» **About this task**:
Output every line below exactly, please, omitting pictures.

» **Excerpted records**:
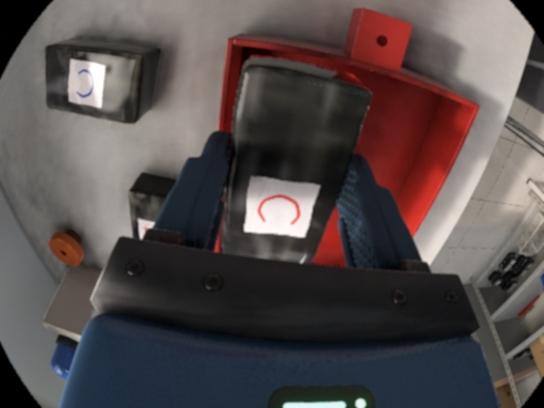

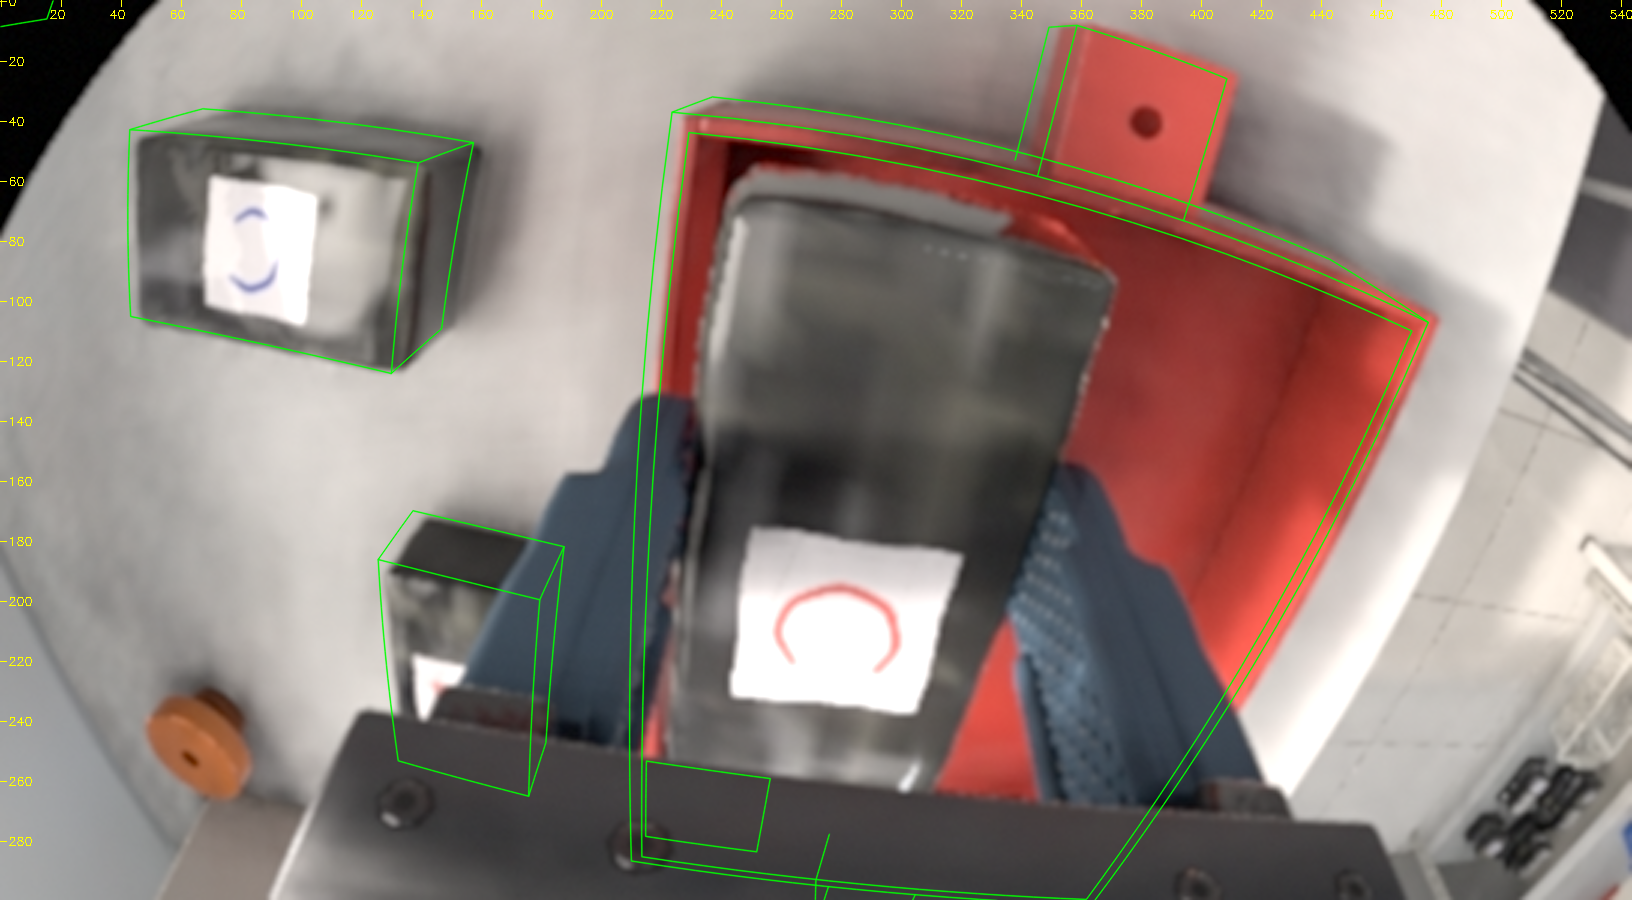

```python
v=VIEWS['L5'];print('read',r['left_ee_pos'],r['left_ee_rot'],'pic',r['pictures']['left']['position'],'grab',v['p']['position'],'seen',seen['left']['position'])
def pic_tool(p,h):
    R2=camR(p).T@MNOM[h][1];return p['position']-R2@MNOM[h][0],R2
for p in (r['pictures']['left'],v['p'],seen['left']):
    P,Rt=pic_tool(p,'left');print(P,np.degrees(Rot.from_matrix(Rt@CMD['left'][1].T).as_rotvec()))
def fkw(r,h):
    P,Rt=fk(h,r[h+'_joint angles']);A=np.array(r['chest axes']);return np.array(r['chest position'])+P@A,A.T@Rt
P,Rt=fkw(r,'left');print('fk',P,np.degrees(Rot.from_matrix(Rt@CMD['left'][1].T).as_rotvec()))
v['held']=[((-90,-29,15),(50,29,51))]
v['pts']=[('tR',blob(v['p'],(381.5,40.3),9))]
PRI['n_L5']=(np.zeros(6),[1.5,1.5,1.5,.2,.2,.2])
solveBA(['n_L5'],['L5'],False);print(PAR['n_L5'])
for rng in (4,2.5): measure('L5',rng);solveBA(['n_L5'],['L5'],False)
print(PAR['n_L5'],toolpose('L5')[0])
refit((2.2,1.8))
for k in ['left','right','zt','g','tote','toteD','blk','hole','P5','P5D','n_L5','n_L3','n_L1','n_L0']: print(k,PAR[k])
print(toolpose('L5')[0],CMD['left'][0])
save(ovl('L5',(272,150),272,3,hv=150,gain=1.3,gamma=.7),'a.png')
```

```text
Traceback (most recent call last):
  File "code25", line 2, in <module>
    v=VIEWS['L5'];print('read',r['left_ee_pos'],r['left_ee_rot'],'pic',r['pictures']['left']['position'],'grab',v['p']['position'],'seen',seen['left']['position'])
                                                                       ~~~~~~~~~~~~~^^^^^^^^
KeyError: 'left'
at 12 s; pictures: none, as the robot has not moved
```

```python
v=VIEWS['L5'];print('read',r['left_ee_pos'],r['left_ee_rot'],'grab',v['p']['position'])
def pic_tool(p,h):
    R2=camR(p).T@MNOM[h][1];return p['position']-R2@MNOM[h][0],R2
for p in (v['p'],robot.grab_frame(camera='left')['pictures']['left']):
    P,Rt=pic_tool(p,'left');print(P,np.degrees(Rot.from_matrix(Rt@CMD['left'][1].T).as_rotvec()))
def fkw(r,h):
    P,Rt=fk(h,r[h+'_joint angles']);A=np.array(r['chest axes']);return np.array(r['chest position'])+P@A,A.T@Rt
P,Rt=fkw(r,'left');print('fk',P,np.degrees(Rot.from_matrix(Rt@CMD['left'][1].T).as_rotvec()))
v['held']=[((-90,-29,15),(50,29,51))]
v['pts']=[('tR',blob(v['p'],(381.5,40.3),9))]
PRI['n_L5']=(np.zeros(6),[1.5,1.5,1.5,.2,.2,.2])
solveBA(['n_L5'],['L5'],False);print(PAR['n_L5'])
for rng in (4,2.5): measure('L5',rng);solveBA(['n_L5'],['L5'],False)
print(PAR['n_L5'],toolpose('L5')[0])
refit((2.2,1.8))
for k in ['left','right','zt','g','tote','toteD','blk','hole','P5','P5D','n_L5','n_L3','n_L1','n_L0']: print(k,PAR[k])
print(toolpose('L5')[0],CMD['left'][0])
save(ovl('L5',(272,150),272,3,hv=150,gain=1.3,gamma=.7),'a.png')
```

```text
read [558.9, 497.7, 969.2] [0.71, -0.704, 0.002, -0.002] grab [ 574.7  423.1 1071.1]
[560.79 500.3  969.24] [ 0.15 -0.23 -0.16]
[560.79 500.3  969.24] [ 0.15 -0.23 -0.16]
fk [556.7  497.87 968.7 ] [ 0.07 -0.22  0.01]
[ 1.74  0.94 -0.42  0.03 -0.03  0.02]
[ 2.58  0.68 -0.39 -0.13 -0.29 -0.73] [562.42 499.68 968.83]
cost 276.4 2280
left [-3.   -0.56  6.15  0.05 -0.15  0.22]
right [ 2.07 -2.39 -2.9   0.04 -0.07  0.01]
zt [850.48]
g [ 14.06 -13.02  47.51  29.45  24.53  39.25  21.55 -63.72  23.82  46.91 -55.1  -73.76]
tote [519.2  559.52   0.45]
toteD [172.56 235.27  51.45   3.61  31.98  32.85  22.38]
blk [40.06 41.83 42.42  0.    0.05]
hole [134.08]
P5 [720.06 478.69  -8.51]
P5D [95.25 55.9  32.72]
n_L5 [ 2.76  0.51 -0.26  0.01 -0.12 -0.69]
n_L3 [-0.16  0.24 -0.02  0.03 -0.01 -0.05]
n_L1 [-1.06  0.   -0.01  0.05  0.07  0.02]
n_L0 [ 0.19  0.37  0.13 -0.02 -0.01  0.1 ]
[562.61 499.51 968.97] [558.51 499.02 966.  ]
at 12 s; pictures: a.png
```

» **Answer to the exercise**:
```python
v=VIEWS['L5'];print('read',r['left_ee_pos'],r['left_ee_rot'],'pic',r['pictures']['left']['position'],'grab',v['p']['position'],'seen',seen['left']['position'])
def pic_tool(p,h):
    R2=camR(p).T@MNOM[h][1];return p['position']-R2@MNOM[h][0],R2
for p in (r['pictures']['left'],v['p'],seen['left']):
    P,Rt=pic_tool(p,'left');print(P,np.degrees(Rot.from_matrix(Rt@CMD['left'][1].T).as_rotvec()))
def fkw(r,h):
    P,Rt=fk(h,r[h+'_joint angles']);A=np.array(r['chest axes']);return np.array(r['chest position'])+P@A,A.T@Rt
P,Rt=fkw(r,'left');print('fk',P,np.degrees(Rot.from_matrix(Rt@CMD['left'][1].T).as_rotvec()))
v['held']=[((-90,-29,15),(50,29,51))]
v['pts']=[('tR',blob(v['p'],(381.5,40.3),9))]
PRI['n_L5']=(np.zeros(6),[1.5,1.5,1.5,.2,.2,.2])
solveBA(['n_L5'],['L5'],False);print(PAR['n_L5'])
for rng in (4,2.5): measure('L5',rng);solveBA(['n_L5'],['L5'],False)
print(PAR['n_L5'],toolpose('L5')[0])
refit((2.2,1.8))
for k in ['left','right','zt','g','tote','toteD','blk','hole','P5','P5D','n_L5','n_L3','n_L1','n_L0']: print(k,PAR[k])
print(toolpose('L5')[0],CMD['left'][0])
save(ovl('L5',(272,150),272,3,hv=150,gain=1.3,gamma=.7),'a.png')
```

```text
Traceback (most recent call last):
  File "code25", line 2, in <module>
    v=VIEWS['L5'];print('read',r['left_ee_pos'],r['left_ee_rot'],'pic',r['pictures']['left']['position'],'grab',v['p']['position'],'seen',seen['left']['position'])
                                                                       ~~~~~~~~~~~~~^^^^^^^^
KeyError: 'left'
at 12 s; pictures: none, as the robot has not moved
```

```python
v=VIEWS['L5'];print('read',r['left_ee_pos'],r['left_ee_rot'],'grab',v['p']['position'])
def pic_tool(p,h):
    R2=camR(p).T@MNOM[h][1];return p['position']-R2@MNOM[h][0],R2
for p in (v['p'],robot.grab_frame(camera='left')['pictures']['left']):
    P,Rt=pic_tool(p,'left');print(P,np.degrees(Rot.from_matrix(Rt@CMD['left'][1].T).as_rotvec()))
def fkw(r,h):
    P,Rt=fk(h,r[h+'_joint angles']);A=np.array(r['chest axes']);return np.array(r['chest position'])+P@A,A.T@Rt
P,Rt=fkw(r,'left');print('fk',P,np.degrees(Rot.from_matrix(Rt@CMD['left'][1].T).as_rotvec()))
v['held']=[((-90,-29,15),(50,29,51))]
v['pts']=[('tR',blob(v['p'],(381.5,40.3),9))]
PRI['n_L5']=(np.zeros(6),[1.5,1.5,1.5,.2,.2,.2])
solveBA(['n_L5'],['L5'],False);print(PAR['n_L5'])
for rng in (4,2.5): measure('L5',rng);solveBA(['n_L5'],['L5'],False)
print(PAR['n_L5'],toolpose('L5')[0])
refit((2.2,1.8))
for k in ['left','right','zt','g','tote','toteD','blk','hole','P5','P5D','n_L5','n_L3','n_L1','n_L0']: print(k,PAR[k])
print(toolpose('L5')[0],CMD['left'][0])
save(ovl('L5',(272,150),272,3,hv=150,gain=1.3,gamma=.7),'a.png')
```

```text
read [558.9, 497.7, 969.2] [0.71, -0.704, 0.002, -0.002] grab [ 574.7  423.1 1071.1]
[560.79 500.3  969.24] [ 0.15 -0.23 -0.16]
[560.79 500.3  969.24] [ 0.15 -0.23 -0.16]
fk [556.7  497.87 968.7 ] [ 0.07 -0.22  0.01]
[ 1.74  0.94 -0.42  0.03 -0.03  0.02]
[ 2.58  0.68 -0.39 -0.13 -0.29 -0.73] [562.42 499.68 968.83]
cost 276.4 2280
left [-3.   -0.56  6.15  0.05 -0.15  0.22]
right [ 2.07 -2.39 -2.9   0.04 -0.07  0.01]
zt [850.48]
g [ 14.06 -13.02  47.51  29.45  24.53  39.25  21.55 -63.72  23.82  46.91 -55.1  -73.76]
tote [519.2  559.52   0.45]
toteD [172.56 235.27  51.45   3.61  31.98  32.85  22.38]
blk [40.06 41.83 42.42  0.    0.05]
hole [134.08]
P5 [720.06 478.69  -8.51]
P5D [95.25 55.9  32.72]
n_L5 [ 2.76  0.51 -0.26  0.01 -0.12 -0.69]
n_L3 [-0.16  0.24 -0.02  0.03 -0.01 -0.05]
n_L1 [-1.06  0.   -0.01  0.05  0.07  0.02]
n_L0 [ 0.19  0.37  0.13 -0.02 -0.01  0.1 ]
[562.61 499.51 968.97] [558.51 499.02 966.  ]
at 12 s; pictures: a.png
```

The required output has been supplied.